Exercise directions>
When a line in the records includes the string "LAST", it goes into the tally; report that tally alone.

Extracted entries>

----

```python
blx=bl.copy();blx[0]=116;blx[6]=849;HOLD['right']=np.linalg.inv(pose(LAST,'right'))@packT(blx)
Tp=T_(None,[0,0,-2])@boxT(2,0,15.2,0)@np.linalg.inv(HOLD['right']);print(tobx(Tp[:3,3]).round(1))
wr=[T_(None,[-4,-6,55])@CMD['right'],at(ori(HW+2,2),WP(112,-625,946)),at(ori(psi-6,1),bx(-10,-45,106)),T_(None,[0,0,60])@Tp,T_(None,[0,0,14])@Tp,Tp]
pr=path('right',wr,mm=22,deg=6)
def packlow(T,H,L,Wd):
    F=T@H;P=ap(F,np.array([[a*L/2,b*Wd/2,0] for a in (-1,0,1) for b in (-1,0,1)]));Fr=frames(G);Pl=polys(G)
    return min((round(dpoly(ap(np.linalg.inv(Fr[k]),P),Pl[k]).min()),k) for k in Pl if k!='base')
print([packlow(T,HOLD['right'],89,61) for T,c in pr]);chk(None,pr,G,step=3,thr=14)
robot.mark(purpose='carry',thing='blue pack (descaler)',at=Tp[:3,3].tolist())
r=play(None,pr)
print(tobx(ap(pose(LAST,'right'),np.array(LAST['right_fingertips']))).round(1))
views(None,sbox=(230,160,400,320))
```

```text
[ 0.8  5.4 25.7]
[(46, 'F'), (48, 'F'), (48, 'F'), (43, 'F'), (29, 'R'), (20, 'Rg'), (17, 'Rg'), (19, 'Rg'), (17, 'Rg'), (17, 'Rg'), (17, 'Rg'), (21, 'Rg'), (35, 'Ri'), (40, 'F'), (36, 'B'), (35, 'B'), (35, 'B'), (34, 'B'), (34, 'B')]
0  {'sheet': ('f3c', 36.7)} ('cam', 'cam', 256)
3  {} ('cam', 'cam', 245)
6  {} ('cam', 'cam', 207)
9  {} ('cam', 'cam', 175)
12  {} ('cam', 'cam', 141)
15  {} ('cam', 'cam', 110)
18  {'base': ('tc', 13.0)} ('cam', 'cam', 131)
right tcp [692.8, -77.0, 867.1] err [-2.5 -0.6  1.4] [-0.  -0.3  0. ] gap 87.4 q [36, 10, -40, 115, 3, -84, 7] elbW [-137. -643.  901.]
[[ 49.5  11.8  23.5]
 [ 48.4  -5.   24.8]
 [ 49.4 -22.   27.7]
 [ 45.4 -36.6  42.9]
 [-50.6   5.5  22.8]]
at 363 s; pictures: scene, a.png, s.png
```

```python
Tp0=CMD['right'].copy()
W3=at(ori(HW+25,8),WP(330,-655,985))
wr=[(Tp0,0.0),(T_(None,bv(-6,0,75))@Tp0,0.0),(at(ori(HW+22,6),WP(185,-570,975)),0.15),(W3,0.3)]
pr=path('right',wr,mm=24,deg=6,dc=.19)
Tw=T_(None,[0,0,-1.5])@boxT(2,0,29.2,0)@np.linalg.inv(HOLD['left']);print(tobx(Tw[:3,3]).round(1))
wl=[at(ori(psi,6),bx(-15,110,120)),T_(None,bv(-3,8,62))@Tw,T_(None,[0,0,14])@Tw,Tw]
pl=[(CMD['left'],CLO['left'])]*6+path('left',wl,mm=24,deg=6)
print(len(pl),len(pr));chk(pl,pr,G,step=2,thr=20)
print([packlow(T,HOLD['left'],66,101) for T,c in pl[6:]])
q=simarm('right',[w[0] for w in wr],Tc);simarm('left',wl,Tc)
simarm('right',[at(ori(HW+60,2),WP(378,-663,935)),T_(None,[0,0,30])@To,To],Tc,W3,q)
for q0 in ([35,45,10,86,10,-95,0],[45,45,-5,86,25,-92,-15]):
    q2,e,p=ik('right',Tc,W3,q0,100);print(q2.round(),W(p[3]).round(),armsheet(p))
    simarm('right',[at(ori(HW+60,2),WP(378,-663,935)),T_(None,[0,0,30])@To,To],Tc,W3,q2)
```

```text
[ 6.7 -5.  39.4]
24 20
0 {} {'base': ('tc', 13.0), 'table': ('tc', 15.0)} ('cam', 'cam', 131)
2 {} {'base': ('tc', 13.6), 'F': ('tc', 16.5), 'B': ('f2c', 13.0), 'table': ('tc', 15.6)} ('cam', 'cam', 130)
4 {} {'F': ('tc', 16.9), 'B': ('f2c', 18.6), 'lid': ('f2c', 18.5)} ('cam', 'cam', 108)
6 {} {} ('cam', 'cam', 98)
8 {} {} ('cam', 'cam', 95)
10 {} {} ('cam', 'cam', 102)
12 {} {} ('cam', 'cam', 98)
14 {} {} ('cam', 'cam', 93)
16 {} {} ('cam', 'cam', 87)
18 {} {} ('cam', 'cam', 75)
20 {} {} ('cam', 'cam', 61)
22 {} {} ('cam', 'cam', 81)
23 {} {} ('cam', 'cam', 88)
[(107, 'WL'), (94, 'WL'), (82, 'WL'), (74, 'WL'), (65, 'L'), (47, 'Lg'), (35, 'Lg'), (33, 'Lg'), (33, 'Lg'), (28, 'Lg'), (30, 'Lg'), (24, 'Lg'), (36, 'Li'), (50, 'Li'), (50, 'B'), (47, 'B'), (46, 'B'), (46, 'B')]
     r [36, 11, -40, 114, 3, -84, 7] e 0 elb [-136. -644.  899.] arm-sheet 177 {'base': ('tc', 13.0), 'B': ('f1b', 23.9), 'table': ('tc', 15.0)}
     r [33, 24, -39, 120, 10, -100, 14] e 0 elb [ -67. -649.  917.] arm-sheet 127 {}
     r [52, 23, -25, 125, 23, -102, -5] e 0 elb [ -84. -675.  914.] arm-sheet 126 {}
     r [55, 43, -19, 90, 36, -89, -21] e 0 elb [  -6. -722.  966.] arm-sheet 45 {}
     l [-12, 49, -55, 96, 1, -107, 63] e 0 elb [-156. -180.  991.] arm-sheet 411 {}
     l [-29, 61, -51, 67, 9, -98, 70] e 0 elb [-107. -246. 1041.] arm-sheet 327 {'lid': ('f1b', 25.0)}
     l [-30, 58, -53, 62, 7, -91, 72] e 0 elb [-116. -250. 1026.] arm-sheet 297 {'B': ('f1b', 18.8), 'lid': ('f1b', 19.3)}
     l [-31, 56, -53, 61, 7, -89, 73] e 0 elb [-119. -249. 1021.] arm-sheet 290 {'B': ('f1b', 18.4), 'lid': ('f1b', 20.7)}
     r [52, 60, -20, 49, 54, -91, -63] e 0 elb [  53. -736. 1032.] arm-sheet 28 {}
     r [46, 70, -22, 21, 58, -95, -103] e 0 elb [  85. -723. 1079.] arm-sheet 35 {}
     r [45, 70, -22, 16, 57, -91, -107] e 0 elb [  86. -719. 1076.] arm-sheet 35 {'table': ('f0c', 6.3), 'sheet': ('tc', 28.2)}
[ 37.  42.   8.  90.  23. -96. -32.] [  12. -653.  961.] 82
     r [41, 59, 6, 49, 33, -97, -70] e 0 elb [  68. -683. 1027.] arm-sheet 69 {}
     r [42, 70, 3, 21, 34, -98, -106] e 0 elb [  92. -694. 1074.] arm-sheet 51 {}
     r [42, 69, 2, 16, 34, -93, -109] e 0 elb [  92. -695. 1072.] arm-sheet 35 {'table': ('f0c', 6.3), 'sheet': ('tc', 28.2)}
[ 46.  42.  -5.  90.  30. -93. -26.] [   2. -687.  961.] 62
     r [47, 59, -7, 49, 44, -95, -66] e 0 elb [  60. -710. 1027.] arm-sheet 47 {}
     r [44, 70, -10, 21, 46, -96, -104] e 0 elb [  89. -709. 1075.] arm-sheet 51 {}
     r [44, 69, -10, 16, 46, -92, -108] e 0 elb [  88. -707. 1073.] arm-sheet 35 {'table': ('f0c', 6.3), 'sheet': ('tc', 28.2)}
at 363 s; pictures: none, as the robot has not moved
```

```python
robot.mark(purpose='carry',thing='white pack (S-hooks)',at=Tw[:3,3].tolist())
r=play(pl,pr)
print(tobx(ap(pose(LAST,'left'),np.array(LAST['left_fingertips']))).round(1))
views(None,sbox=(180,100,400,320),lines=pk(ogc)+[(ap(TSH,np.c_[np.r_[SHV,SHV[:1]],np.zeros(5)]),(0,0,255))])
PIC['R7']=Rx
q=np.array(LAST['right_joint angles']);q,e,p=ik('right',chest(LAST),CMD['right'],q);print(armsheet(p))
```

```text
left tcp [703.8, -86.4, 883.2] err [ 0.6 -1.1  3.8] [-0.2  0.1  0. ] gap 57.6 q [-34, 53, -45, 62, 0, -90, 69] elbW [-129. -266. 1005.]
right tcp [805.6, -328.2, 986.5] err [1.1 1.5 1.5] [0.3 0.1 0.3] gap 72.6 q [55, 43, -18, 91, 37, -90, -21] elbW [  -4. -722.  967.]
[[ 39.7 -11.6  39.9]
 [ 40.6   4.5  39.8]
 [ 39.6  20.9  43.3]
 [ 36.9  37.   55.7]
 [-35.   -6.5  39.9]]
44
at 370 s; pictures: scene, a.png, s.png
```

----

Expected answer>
4